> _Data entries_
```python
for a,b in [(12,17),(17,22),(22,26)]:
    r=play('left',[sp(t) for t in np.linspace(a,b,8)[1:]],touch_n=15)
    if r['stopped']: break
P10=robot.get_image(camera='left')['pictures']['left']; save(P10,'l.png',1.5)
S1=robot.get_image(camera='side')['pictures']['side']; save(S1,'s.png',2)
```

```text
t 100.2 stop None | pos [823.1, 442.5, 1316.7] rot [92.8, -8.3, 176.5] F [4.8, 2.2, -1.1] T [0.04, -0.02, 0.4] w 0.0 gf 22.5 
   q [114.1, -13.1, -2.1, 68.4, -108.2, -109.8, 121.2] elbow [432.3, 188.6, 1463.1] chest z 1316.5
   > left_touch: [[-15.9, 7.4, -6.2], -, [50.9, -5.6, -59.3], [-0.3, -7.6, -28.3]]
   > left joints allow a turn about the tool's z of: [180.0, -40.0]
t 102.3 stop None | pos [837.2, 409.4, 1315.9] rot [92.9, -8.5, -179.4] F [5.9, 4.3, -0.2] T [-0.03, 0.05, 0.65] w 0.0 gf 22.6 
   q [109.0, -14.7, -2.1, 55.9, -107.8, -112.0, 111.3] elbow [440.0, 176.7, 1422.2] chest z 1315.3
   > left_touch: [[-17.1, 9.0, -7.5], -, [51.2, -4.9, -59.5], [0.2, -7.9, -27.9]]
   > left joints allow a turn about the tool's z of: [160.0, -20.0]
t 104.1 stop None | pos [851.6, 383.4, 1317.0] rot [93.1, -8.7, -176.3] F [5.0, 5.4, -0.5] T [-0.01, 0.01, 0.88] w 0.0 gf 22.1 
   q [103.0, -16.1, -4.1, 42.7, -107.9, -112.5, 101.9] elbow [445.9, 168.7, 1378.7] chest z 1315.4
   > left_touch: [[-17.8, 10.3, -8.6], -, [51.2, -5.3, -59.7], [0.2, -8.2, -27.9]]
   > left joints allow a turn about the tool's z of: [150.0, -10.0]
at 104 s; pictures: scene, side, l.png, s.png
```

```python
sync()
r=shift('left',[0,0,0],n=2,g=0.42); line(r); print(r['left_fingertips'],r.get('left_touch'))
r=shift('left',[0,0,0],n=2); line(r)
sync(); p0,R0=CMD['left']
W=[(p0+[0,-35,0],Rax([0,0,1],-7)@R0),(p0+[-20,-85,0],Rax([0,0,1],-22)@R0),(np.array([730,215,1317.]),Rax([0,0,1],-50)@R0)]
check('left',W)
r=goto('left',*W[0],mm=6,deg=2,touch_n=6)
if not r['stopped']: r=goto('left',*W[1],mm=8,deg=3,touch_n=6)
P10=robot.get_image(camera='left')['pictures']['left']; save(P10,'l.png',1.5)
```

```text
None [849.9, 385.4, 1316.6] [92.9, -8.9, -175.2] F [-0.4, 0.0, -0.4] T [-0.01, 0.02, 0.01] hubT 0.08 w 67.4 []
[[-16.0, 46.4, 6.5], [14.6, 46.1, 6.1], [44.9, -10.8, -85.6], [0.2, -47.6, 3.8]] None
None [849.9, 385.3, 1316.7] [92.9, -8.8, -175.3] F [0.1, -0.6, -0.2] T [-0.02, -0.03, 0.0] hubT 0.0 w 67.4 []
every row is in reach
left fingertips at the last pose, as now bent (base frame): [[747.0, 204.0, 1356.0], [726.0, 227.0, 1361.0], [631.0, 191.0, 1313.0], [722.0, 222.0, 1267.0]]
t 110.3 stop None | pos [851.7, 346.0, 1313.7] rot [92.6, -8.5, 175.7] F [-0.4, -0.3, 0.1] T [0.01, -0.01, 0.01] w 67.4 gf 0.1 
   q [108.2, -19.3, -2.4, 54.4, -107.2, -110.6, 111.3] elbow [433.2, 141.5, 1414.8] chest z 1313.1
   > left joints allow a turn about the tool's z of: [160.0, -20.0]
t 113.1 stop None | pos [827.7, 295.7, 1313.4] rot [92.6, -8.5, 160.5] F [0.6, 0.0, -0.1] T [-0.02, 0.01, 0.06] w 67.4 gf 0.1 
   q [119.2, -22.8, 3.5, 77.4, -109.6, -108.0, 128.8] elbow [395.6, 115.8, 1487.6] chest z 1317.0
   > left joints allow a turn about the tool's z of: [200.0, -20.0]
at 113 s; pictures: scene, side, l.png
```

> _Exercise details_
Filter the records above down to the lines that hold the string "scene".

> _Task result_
at 104 s; pictures: scene, side, l.png, s.png
at 113 s; pictures: scene, side, l.png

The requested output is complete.